Милиха, человека, раскрывшего заговор, щедро вознаградили, Тигеллин получил благодарность и награды, солдатам преторианской гвардии, которые, несмотря на предательство некоторых своих командиров, остались верны императору, раздали деньги и пожаловали пожизненное снабжение зерном. Различные другие люди тоже получили награды в соответствии со своими заслугами.

Проводившиеся раз в пять лет игры неронии, которые, как мы помним, в прошлом году были отложены, поскольку Нерон был не в голосе, теперь решено было провести. Однако сенат, понимая, что одними из инициаторов недавнего заговора были те, кто считал поющего императора ненормальным и позорным для Рима явлением, тактично предложили, чтобы он получил приз за пение и декламацию, не утруждая себя участием в состязаниях.
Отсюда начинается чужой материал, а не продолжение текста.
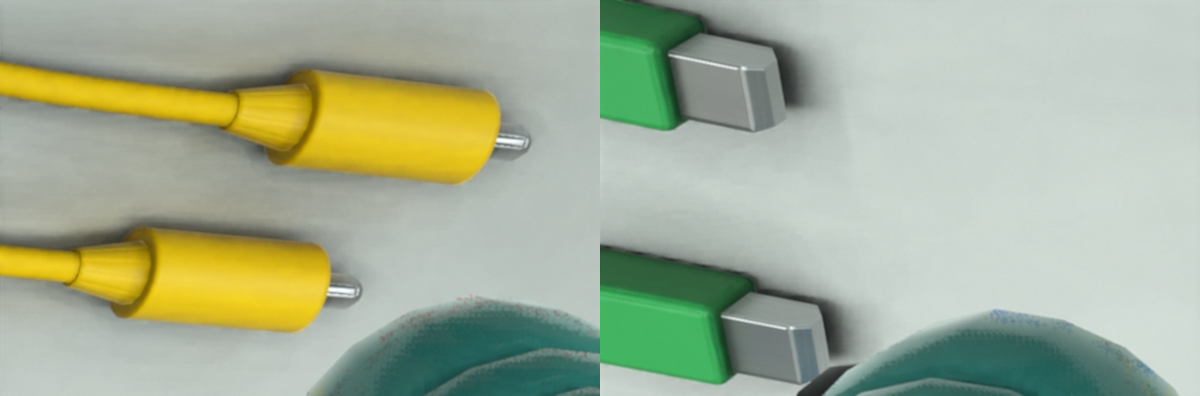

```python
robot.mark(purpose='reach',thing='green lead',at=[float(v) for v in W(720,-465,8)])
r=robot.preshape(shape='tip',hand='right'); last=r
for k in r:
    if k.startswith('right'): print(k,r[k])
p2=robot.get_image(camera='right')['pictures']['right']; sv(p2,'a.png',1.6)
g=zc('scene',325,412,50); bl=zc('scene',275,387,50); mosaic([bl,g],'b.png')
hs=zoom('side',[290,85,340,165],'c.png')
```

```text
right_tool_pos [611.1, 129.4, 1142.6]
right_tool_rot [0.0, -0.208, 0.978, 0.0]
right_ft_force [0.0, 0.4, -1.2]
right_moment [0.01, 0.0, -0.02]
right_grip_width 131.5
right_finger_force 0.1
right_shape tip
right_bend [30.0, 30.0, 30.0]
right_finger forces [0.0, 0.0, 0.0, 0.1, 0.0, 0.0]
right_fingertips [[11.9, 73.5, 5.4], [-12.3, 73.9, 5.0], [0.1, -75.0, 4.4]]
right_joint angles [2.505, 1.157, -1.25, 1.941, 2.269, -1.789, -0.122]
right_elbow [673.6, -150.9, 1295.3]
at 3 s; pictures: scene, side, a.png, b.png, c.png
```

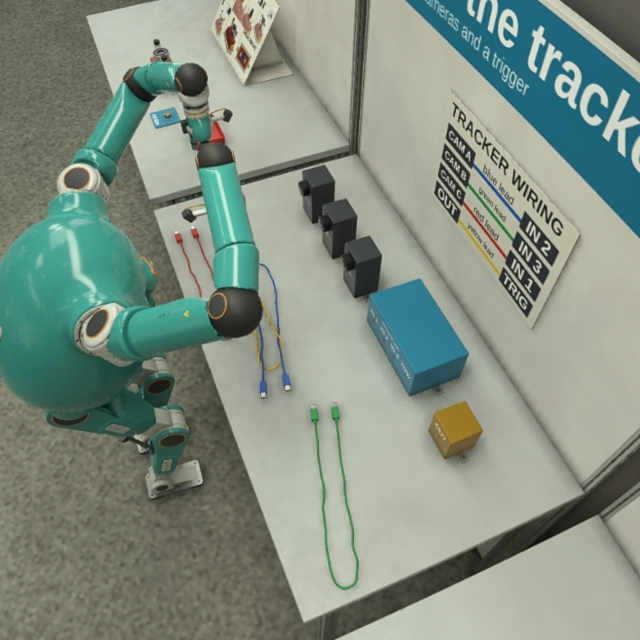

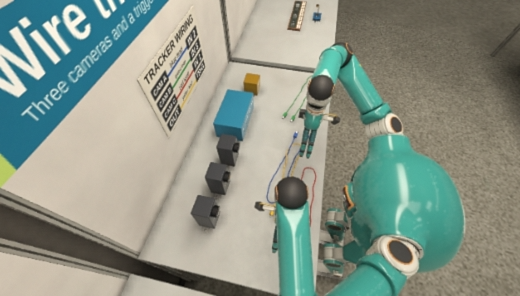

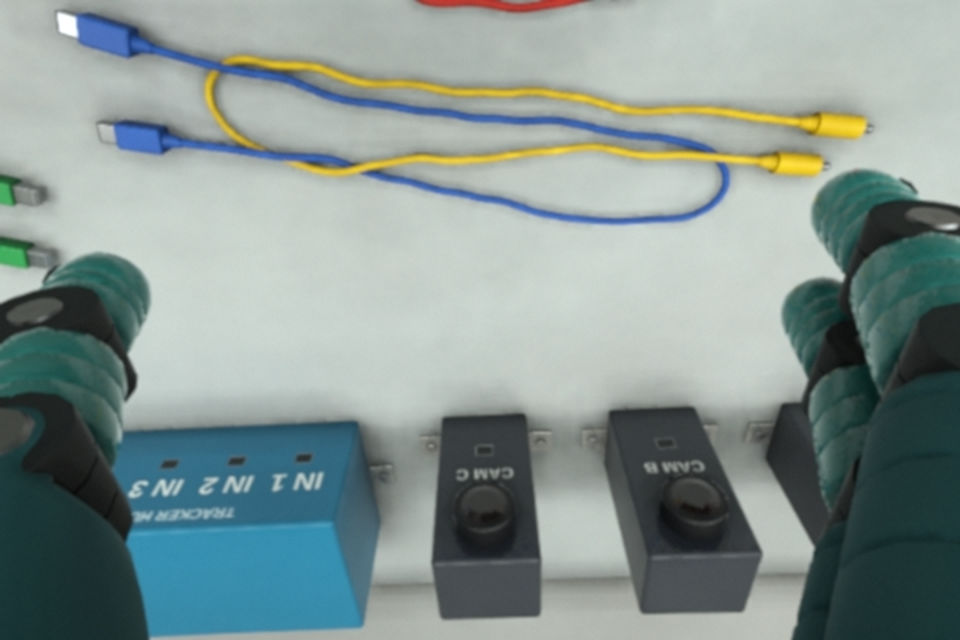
Это предложение, должно быть, задело Нерона за живое. Неужели они думают, что заговор напугал его до такой степени, что он теперь откажется от пения? Неужели он позволит, чтобы эти филистеры заставили его замолчать и дать им понять, что он согласен считать свое искусство чем-то неподобающим? А может, они думают, что его голос недостоин, чтобы его слушали?

Нерон сердито и с вызовом ответил, что непременно будет петь. «Я полностью готов бороться за награду, – сказал он, – и не нуждаюсь в защите сената. Любые почести, которые заслужит мой певческий талант, достанутся мне не по вашей милости, а благодаря беспристрастному решению выбранных для этого музыкальных судей».